Personal information
- Full name: Robert George Dunnett Howell
- Born: 23 January 1877 Edmonton, Middlesex, England
- Died: 27 September 1942 (aged 65) Sydenham, London, England
- Batting: Unknown

Domestic team information
- 1900: Sussex
- 1898–1899: Cambridge University

Career statistics
| Competition | First-class |
| Matches | 3 |
| Runs scored | 14 |
| Batting average | 2.80 |
| 100s/50s | –/– |
| Top score | 7 |
| Balls bowled | – |
| Wickets | – |
| Bowling average | – |
| 5 wickets in innings | – |
| 10 wickets in match | – |
| Best bowling | – |
| Catches/stumpings | –/– |
- Source: Cricinfo, 7 October 2012

= Robert Howell (cricketer) =

English cricketer

Robert George Dunnett Howell (23 January 1877 - 27 September 1942) was an English cricketer. Howell's batting style is unknown. He was born at Edmonton, Middlesex.

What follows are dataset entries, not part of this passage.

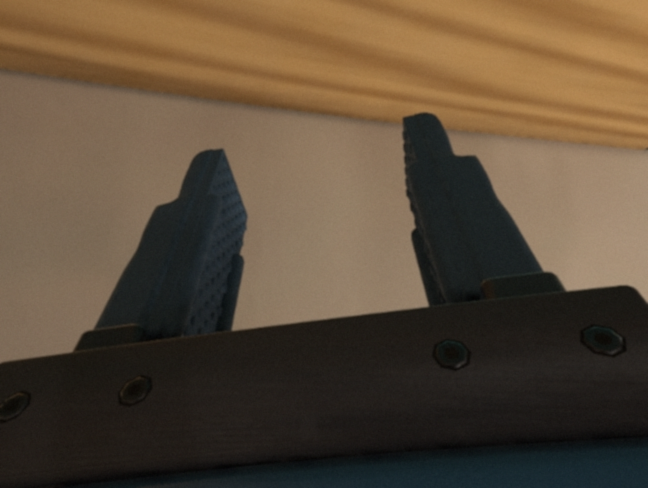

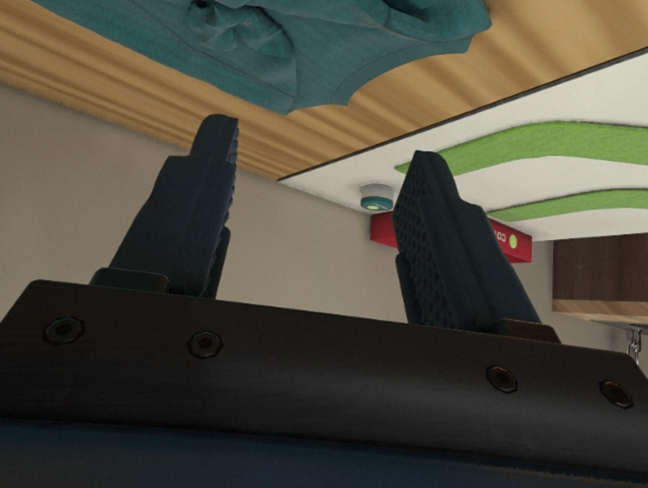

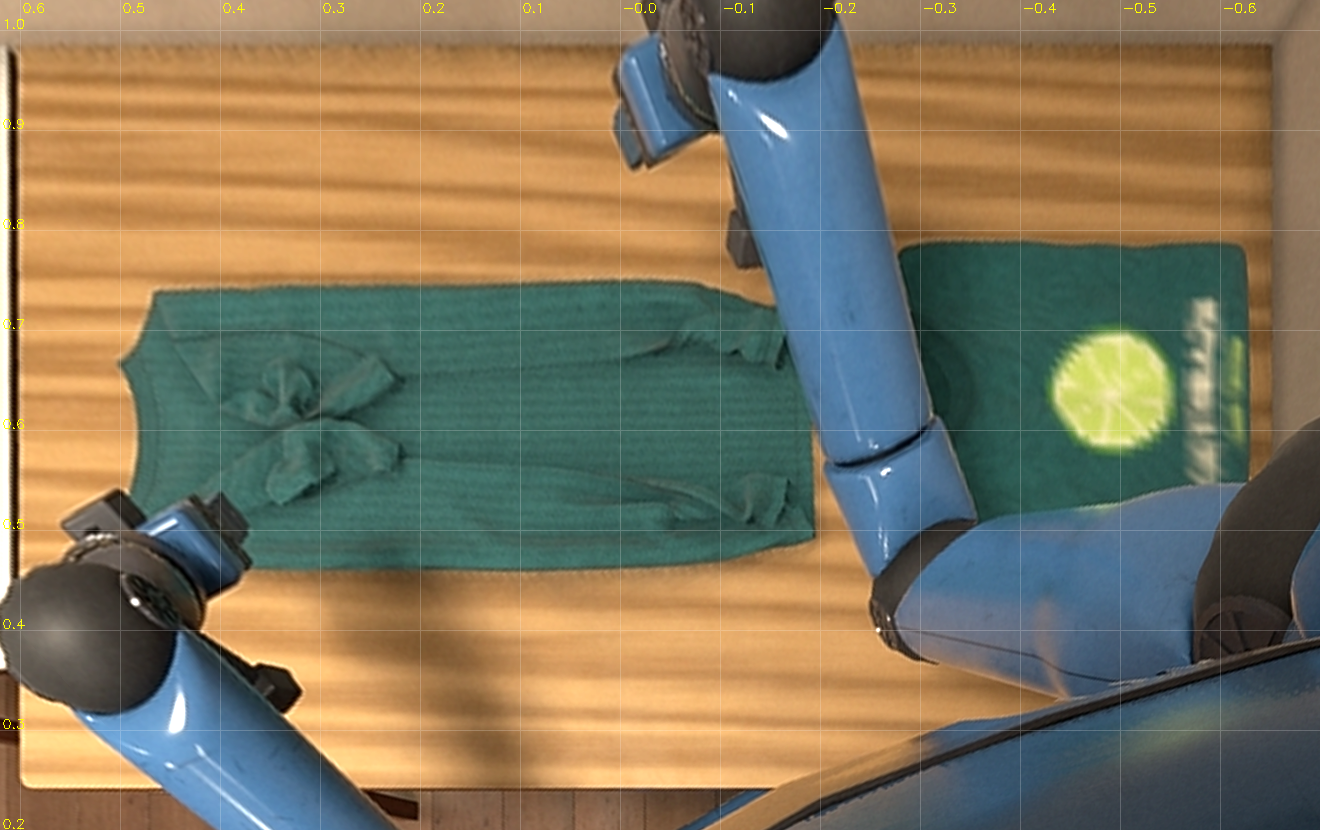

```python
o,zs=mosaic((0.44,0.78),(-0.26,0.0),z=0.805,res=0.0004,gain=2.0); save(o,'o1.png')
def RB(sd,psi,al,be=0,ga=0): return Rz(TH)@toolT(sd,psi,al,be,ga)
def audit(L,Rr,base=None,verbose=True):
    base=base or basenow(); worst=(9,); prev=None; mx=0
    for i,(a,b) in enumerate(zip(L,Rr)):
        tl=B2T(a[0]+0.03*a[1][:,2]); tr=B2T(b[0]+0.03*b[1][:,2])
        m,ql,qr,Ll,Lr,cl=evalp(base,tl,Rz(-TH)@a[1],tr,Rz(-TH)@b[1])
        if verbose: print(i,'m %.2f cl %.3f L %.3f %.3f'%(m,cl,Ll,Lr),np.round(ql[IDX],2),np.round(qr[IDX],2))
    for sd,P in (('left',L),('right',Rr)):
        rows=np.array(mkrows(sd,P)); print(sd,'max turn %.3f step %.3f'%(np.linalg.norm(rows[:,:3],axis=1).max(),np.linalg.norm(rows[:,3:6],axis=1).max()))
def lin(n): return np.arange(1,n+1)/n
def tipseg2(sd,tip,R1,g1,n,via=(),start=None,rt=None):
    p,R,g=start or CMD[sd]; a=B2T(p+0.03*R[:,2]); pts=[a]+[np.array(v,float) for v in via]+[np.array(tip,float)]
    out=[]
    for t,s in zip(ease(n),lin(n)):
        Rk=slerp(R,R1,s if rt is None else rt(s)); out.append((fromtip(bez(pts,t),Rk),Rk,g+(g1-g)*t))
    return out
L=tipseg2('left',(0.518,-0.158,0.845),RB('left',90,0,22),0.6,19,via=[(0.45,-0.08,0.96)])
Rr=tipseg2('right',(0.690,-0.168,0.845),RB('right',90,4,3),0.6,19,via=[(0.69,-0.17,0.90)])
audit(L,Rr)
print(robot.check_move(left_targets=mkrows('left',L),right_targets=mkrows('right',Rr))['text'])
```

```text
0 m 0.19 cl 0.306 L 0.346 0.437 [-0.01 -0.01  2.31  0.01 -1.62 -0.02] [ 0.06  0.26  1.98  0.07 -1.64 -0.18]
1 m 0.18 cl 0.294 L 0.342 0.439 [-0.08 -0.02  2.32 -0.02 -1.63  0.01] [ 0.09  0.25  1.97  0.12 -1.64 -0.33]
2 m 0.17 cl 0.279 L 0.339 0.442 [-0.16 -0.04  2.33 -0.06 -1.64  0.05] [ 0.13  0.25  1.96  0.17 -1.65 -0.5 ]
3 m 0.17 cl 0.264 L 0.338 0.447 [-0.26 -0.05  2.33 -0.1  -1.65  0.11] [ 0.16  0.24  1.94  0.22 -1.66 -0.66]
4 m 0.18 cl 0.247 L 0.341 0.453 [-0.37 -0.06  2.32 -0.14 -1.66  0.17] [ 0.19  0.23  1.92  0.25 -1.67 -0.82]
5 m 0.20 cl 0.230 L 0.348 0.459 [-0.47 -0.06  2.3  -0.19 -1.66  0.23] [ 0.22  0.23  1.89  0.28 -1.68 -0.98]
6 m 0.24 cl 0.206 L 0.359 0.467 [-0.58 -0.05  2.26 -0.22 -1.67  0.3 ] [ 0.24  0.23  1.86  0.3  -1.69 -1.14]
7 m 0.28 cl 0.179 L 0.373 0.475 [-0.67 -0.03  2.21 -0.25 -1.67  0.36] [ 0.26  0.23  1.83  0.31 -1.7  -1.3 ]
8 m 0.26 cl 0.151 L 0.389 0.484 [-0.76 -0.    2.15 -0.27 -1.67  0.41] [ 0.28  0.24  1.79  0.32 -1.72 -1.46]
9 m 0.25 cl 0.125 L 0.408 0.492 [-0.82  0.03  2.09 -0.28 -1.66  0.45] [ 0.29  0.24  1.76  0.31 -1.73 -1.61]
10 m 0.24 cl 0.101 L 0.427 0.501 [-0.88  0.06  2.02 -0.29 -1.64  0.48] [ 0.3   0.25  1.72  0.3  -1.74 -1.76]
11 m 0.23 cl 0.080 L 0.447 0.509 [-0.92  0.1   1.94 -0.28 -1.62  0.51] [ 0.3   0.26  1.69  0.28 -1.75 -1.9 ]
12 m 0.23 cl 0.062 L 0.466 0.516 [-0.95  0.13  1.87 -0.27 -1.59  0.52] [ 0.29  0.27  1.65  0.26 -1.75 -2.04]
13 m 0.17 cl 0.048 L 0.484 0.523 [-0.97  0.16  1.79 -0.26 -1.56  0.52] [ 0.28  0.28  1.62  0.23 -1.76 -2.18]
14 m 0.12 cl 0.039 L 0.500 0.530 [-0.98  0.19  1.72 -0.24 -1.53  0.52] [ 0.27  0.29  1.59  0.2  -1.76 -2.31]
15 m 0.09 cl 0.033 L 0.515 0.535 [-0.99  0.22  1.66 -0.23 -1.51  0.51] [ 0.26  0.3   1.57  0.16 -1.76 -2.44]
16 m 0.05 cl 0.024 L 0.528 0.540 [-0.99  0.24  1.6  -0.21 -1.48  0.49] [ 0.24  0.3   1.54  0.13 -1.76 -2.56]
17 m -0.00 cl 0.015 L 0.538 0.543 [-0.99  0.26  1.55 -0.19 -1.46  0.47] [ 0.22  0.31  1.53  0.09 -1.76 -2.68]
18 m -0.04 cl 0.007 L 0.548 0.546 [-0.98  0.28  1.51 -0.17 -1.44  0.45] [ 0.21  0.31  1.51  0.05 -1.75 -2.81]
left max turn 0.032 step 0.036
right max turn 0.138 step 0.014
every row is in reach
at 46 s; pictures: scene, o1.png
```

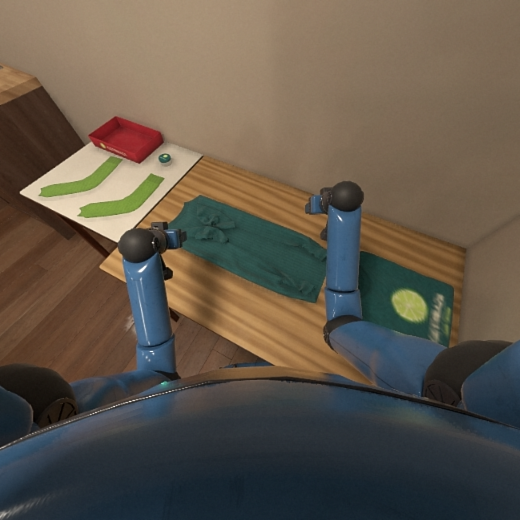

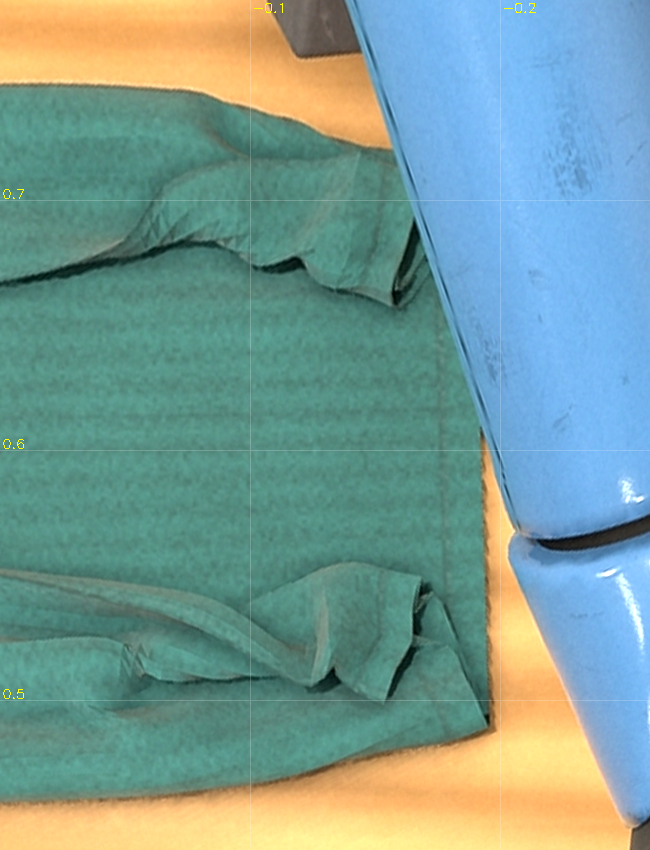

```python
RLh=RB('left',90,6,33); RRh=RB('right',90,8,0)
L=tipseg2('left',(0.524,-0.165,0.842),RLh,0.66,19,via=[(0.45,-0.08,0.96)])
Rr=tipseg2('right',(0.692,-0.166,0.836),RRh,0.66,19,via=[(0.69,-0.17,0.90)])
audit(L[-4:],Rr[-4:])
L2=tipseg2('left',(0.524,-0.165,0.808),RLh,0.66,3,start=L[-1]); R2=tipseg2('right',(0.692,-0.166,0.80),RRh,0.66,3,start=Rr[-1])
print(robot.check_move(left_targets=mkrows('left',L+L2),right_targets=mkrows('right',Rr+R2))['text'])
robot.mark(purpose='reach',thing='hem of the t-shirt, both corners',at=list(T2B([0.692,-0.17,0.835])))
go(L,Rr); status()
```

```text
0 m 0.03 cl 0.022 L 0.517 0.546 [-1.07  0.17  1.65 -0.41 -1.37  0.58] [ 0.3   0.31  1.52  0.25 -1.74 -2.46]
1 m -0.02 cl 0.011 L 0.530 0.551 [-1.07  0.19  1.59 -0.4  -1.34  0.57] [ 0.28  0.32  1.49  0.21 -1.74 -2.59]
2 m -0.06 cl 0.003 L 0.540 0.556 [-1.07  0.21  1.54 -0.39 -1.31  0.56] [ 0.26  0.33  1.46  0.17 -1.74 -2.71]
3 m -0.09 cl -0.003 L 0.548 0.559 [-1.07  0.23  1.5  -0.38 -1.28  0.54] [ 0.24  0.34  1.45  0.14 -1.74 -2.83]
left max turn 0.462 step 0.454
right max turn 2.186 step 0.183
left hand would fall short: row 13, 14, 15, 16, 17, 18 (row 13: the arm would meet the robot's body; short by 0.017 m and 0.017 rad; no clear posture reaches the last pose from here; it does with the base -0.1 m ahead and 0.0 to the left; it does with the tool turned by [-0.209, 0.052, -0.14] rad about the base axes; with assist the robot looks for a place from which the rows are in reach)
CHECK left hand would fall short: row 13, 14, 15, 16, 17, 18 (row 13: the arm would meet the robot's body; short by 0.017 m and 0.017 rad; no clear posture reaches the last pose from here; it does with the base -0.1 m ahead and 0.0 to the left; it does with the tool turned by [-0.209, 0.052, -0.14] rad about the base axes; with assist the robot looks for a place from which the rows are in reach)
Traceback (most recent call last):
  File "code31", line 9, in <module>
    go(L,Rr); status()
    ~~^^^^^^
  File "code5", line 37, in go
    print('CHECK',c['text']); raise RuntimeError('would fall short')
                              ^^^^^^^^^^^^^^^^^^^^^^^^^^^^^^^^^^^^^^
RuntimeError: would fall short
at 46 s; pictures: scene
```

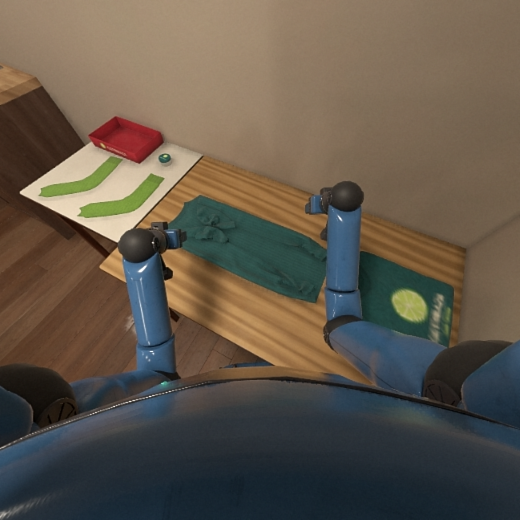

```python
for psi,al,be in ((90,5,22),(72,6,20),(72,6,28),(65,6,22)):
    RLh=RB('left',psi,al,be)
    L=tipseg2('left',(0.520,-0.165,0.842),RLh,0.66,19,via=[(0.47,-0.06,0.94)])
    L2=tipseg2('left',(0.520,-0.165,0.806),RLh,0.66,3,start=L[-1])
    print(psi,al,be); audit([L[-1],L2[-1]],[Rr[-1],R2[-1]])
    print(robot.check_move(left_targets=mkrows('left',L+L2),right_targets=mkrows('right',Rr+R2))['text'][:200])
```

While undertaking studies at Emmanuel College, Cambridge, Howell made his first-class debut for Cambridge University against Hampshire at Fenner's in 1898. He made a second first-class appearance for the university in the following season against the Marylebone Cricket Club at Fenner's. In 1900, he made a single first-class appearance for Sussex against Cambridge University at the County Ground, Hove. Howell had little success in his three first-class appearances, scoring a total of 14 runs.

He died at Sydenham, London, on 27 September 1942.